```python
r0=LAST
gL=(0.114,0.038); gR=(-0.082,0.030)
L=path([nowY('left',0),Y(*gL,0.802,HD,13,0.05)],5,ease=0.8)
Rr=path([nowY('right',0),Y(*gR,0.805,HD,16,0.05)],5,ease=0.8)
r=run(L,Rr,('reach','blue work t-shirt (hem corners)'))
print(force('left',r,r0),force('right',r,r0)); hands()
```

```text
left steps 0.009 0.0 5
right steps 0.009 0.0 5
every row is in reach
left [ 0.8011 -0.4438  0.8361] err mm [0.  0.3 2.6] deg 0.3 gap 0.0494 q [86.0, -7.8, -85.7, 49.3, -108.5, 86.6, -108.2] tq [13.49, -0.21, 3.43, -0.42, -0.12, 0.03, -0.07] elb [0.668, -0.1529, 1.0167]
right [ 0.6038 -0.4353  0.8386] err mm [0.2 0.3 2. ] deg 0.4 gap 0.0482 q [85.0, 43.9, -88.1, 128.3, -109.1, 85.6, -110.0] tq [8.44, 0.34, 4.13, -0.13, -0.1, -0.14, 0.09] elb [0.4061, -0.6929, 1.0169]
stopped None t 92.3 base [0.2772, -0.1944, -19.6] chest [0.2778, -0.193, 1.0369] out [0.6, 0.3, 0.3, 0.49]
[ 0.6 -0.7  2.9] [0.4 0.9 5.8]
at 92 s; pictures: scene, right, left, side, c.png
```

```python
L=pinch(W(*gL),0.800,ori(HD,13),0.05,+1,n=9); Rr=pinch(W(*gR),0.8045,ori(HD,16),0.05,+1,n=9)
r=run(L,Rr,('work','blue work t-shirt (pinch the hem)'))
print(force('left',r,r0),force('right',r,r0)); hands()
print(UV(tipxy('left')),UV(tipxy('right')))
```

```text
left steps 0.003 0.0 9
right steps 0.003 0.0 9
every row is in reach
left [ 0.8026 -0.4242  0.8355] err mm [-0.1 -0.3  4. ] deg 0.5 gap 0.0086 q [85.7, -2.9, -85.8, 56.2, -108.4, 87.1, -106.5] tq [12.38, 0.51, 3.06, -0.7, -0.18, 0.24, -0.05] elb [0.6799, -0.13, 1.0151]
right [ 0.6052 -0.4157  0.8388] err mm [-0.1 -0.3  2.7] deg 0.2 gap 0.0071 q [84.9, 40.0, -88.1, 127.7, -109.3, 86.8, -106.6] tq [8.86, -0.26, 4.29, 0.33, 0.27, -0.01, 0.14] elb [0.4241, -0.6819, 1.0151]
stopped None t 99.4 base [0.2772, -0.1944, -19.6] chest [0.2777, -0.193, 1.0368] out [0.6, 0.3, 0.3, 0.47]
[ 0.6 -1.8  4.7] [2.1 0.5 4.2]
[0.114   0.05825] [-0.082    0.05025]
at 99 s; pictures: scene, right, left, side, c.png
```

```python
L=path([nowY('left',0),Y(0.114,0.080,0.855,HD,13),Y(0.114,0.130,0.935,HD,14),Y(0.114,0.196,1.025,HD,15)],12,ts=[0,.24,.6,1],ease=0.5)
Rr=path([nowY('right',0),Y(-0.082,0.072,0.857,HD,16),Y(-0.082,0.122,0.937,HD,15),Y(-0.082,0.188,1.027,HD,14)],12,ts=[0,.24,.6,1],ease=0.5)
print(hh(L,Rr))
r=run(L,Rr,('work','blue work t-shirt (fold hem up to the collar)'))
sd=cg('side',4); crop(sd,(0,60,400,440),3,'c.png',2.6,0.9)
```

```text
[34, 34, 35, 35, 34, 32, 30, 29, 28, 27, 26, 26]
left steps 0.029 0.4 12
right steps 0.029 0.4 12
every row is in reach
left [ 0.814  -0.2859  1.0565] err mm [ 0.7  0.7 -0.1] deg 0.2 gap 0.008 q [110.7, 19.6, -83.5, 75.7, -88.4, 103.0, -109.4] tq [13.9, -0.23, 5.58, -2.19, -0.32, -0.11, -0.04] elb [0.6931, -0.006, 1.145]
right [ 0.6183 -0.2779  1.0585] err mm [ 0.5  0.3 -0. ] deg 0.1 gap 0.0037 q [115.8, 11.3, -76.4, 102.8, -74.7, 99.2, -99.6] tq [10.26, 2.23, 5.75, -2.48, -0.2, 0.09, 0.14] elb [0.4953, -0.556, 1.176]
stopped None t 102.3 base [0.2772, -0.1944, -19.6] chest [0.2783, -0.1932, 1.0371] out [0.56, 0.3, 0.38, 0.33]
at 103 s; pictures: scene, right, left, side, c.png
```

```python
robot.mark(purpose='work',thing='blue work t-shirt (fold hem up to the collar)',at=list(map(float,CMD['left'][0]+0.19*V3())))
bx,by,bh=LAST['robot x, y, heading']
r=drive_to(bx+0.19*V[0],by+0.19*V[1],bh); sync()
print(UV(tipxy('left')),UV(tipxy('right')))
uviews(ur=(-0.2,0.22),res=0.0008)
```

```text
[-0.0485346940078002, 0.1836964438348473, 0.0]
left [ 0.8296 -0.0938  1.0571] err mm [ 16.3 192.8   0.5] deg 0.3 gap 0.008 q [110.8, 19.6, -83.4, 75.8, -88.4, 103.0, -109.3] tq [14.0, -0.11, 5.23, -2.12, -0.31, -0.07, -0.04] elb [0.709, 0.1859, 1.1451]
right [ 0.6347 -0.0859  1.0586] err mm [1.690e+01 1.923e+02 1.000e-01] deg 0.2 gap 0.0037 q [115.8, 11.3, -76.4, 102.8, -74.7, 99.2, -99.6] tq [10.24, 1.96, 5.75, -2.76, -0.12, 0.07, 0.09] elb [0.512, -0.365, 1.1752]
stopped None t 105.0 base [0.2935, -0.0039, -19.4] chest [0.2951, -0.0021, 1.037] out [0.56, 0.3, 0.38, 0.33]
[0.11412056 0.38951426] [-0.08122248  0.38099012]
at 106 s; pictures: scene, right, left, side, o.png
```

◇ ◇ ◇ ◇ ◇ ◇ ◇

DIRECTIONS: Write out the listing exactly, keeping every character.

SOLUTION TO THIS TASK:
```python
r0=LAST
gL=(0.114,0.038); gR=(-0.082,0.030)
L=path([nowY('left',0),Y(*gL,0.802,HD,13,0.05)],5,ease=0.8)
Rr=path([nowY('right',0),Y(*gR,0.805,HD,16,0.05)],5,ease=0.8)
r=run(L,Rr,('reach','blue work t-shirt (hem corners)'))
print(force('left',r,r0),force('right',r,r0)); hands()
```

```text
left steps 0.009 0.0 5
right steps 0.009 0.0 5
every row is in reach
left [ 0.8011 -0.4438  0.8361] err mm [0.  0.3 2.6] deg 0.3 gap 0.0494 q [86.0, -7.8, -85.7, 49.3, -108.5, 86.6, -108.2] tq [13.49, -0.21, 3.43, -0.42, -0.12, 0.03, -0.07] elb [0.668, -0.1529, 1.0167]
right [ 0.6038 -0.4353  0.8386] err mm [0.2 0.3 2. ] deg 0.4 gap 0.0482 q [85.0, 43.9, -88.1, 128.3, -109.1, 85.6, -110.0] tq [8.44, 0.34, 4.13, -0.13, -0.1, -0.14, 0.09] elb [0.4061, -0.6929, 1.0169]
stopped None t 92.3 base [0.2772, -0.1944, -19.6] chest [0.2778, -0.193, 1.0369] out [0.6, 0.3, 0.3, 0.49]
[ 0.6 -0.7  2.9] [0.4 0.9 5.8]
at 92 s; pictures: scene, right, left, side, c.png
```

```python
L=pinch(W(*gL),0.800,ori(HD,13),0.05,+1,n=9); Rr=pinch(W(*gR),0.8045,ori(HD,16),0.05,+1,n=9)
r=run(L,Rr,('work','blue work t-shirt (pinch the hem)'))
print(force('left',r,r0),force('right',r,r0)); hands()
print(UV(tipxy('left')),UV(tipxy('right')))
```

```text
left steps 0.003 0.0 9
right steps 0.003 0.0 9
every row is in reach
left [ 0.8026 -0.4242  0.8355] err mm [-0.1 -0.3  4. ] deg 0.5 gap 0.0086 q [85.7, -2.9, -85.8, 56.2, -108.4, 87.1, -106.5] tq [12.38, 0.51, 3.06, -0.7, -0.18, 0.24, -0.05] elb [0.6799, -0.13, 1.0151]
right [ 0.6052 -0.4157  0.8388] err mm [-0.1 -0.3  2.7] deg 0.2 gap 0.0071 q [84.9, 40.0, -88.1, 127.7, -109.3, 86.8, -106.6] tq [8.86, -0.26, 4.29, 0.33, 0.27, -0.01, 0.14] elb [0.4241, -0.6819, 1.0151]
stopped None t 99.4 base [0.2772, -0.1944, -19.6] chest [0.2777, -0.193, 1.0368] out [0.6, 0.3, 0.3, 0.47]
[ 0.6 -1.8  4.7] [2.1 0.5 4.2]
[0.114   0.05825] [-0.082    0.05025]
at 99 s; pictures: scene, right, left, side, c.png
```

```python
L=path([nowY('left',0),Y(0.114,0.080,0.855,HD,13),Y(0.114,0.130,0.935,HD,14),Y(0.114,0.196,1.025,HD,15)],12,ts=[0,.24,.6,1],ease=0.5)
Rr=path([nowY('right',0),Y(-0.082,0.072,0.857,HD,16),Y(-0.082,0.122,0.937,HD,15),Y(-0.082,0.188,1.027,HD,14)],12,ts=[0,.24,.6,1],ease=0.5)
print(hh(L,Rr))
r=run(L,Rr,('work','blue work t-shirt (fold hem up to the collar)'))
sd=cg('side',4); crop(sd,(0,60,400,440),3,'c.png',2.6,0.9)
```

```text
[34, 34, 35, 35, 34, 32, 30, 29, 28, 27, 26, 26]
left steps 0.029 0.4 12
right steps 0.029 0.4 12
every row is in reach
left [ 0.814  -0.2859  1.0565] err mm [ 0.7  0.7 -0.1] deg 0.2 gap 0.008 q [110.7, 19.6, -83.5, 75.7, -88.4, 103.0, -109.4] tq [13.9, -0.23, 5.58, -2.19, -0.32, -0.11, -0.04] elb [0.6931, -0.006, 1.145]
right [ 0.6183 -0.2779  1.0585] err mm [ 0.5  0.3 -0. ] deg 0.1 gap 0.0037 q [115.8, 11.3, -76.4, 102.8, -74.7, 99.2, -99.6] tq [10.26, 2.23, 5.75, -2.48, -0.2, 0.09, 0.14] elb [0.4953, -0.556, 1.176]
stopped None t 102.3 base [0.2772, -0.1944, -19.6] chest [0.2783, -0.1932, 1.0371] out [0.56, 0.3, 0.38, 0.33]
at 103 s; pictures: scene, right, left, side, c.png
```

```python
robot.mark(purpose='work',thing='blue work t-shirt (fold hem up to the collar)',at=list(map(float,CMD['left'][0]+0.19*V3())))
bx,by,bh=LAST['robot x, y, heading']
r=drive_to(bx+0.19*V[0],by+0.19*V[1],bh); sync()
print(UV(tipxy('left')),UV(tipxy('right')))
uviews(ur=(-0.2,0.22),res=0.0008)
```

```text
[-0.0485346940078002, 0.1836964438348473, 0.0]
left [ 0.8296 -0.0938  1.0571] err mm [ 16.3 192.8   0.5] deg 0.3 gap 0.008 q [110.8, 19.6, -83.4, 75.8, -88.4, 103.0, -109.3] tq [14.0, -0.11, 5.23, -2.12, -0.31, -0.07, -0.04] elb [0.709, 0.1859, 1.1451]
right [ 0.6347 -0.0859  1.0586] err mm [1.690e+01 1.923e+02 1.000e-01] deg 0.2 gap 0.0037 q [115.8, 11.3, -76.4, 102.8, -74.7, 99.2, -99.6] tq [10.24, 1.96, 5.75, -2.76, -0.12, 0.07, 0.09] elb [0.512, -0.365, 1.1752]
stopped None t 105.0 base [0.2935, -0.0039, -19.4] chest [0.2951, -0.0021, 1.037] out [0.56, 0.3, 0.38, 0.33]
[0.11412056 0.38951426] [-0.08122248  0.38099012]
at 106 s; pictures: scene, right, left, side, o.png
```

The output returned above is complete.